Toque de queda escolar podría ser eliminado

Dicen que ordenanza actual afecta asistencia escolar y perjudica a las minorías

A Christopher Padilla la Policía lo agarró 15 minutos tarde a solo 20 pies de la Preparatoria Roosvelt. A Rachel Ferreira, no le perdonaron una infracción de 250 dólares por estar fuera de la escuela a 10 minutos de que sonó la campana -pese a que llevaba una nota firmada por su madre. Y a Nabil Romero, la detención temporal que tuvo, lo obligó a perderse una segunda clase, que era vital para su graduación.

Ejemplos como estos, son los que han motivado al concejal Tony Cárdenas, a buscar modificar permanentemente el tipo de multas o incluso eliminar la ordenanza municipal que castiga con 250 dólares y el récord de un delito menor (misdemenanor) a estudiantes que son sorprendidos fuera de la escuela durante horas de clase.

“Yo creo que esto tuvieron que hacerlo desde un principio”, expresa Romero, quien explicó la frustración de haber sido detenido y esposado por tan solo estar 20 minutos tarde.”Hay muchas razones por las que te puedes atrasar y cuando estás mejor prefieres no ir a que te pongan otro ticket“.

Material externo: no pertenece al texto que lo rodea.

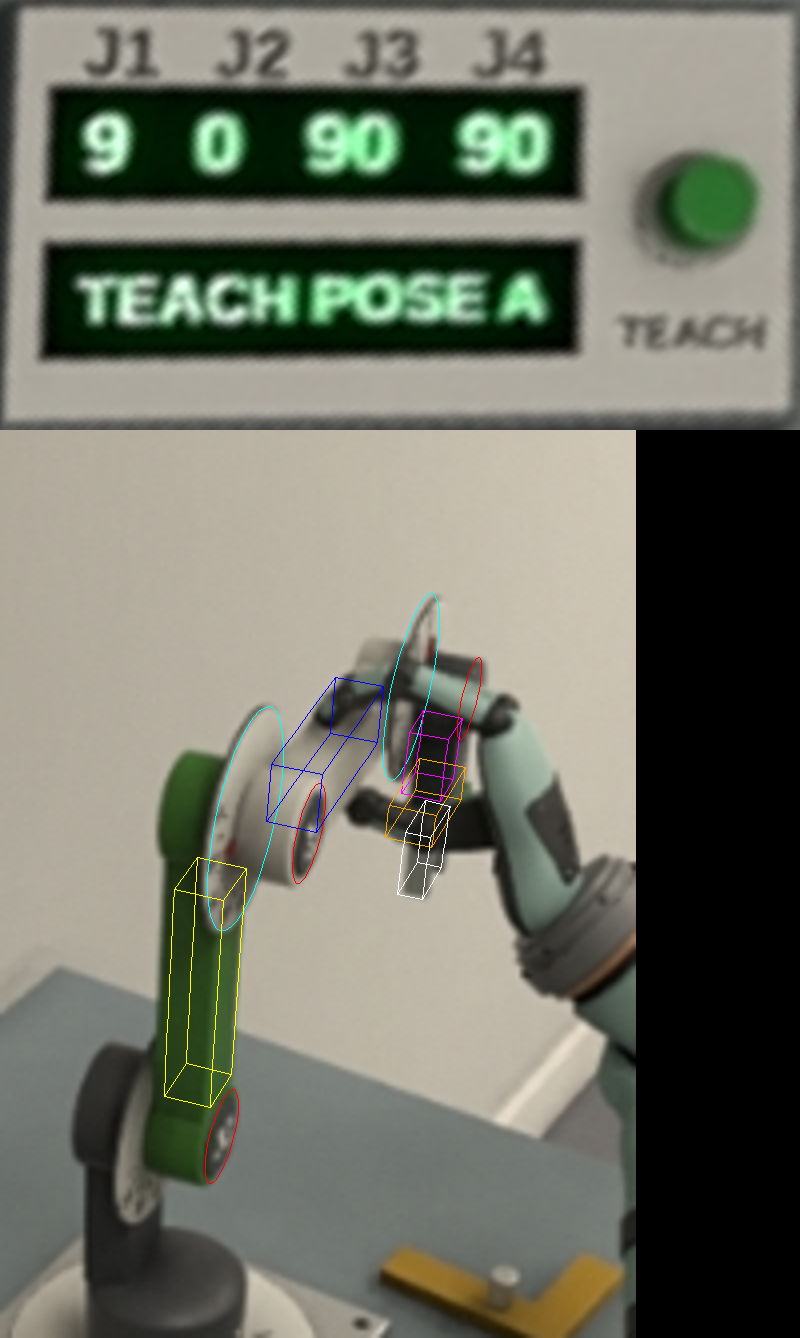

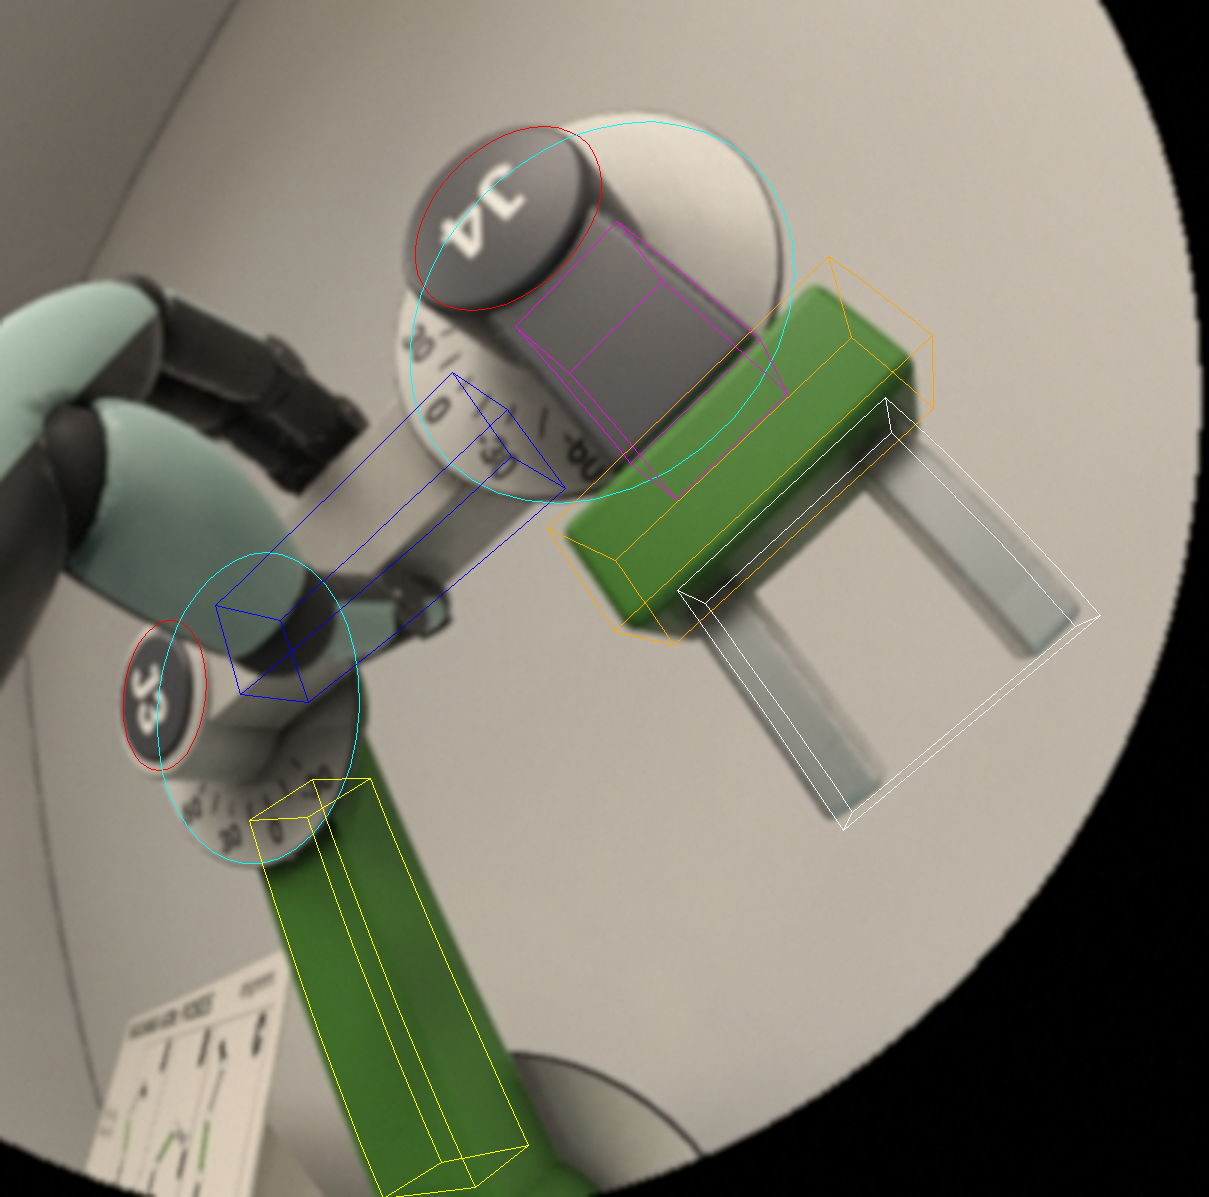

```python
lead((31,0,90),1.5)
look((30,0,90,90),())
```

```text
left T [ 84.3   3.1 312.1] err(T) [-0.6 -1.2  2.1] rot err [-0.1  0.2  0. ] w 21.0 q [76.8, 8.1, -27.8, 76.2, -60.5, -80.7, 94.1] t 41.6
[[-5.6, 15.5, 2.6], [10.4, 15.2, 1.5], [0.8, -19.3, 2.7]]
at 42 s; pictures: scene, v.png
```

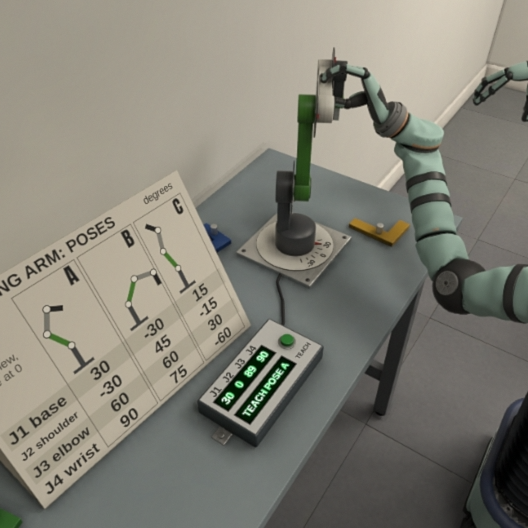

La propuesta de Cárdenas que fue presentada el viernes pasado, imita casi al pie de la letra una reciente modificación que hizo el Departamento de Policía de Los Ángeles (LAPD) sobre cómo sus agentes aplicarían esta ordenanza y haría que existan nuevas limitaciones a a la ley municipal 45.04.

Esta medida conocida como “toque de queda matutino”, y que fue puesta en marcha desde 1995, penaliza a los jóvenes en edad escolar que deben si son encontrados fuera de la escuela entre 8:30 de la mañana y 1:30 de la tarde.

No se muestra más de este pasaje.